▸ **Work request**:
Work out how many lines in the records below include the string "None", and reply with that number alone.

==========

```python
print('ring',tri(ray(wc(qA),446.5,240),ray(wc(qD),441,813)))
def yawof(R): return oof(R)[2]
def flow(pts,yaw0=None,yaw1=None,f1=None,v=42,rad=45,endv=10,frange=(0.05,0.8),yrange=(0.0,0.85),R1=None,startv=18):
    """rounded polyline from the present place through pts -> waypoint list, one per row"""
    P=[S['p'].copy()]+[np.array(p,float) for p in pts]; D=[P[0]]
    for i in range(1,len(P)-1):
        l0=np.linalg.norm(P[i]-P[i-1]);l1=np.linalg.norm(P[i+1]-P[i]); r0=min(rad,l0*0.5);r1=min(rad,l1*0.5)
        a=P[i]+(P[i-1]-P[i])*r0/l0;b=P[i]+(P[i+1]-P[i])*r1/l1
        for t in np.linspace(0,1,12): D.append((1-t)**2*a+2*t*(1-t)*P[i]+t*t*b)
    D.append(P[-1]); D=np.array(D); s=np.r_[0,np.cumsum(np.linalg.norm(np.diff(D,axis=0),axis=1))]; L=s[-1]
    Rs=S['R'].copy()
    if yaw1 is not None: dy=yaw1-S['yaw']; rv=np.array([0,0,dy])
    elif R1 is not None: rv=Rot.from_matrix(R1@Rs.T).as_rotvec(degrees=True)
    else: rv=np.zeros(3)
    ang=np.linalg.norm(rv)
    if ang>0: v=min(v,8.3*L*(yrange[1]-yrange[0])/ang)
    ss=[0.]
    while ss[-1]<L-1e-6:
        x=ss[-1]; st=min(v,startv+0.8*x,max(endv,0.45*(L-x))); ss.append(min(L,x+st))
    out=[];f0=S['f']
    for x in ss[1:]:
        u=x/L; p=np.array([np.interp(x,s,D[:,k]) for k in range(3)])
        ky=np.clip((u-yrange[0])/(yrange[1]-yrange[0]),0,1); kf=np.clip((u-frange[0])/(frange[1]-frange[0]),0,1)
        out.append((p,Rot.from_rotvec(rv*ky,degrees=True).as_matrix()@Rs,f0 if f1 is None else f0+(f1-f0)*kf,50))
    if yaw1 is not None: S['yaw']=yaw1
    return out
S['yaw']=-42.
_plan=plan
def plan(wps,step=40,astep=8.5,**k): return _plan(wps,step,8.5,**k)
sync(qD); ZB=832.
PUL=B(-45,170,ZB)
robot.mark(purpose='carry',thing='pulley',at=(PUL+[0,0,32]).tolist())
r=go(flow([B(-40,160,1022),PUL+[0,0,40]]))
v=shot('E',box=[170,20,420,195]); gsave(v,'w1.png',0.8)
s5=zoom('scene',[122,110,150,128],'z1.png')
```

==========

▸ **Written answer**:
5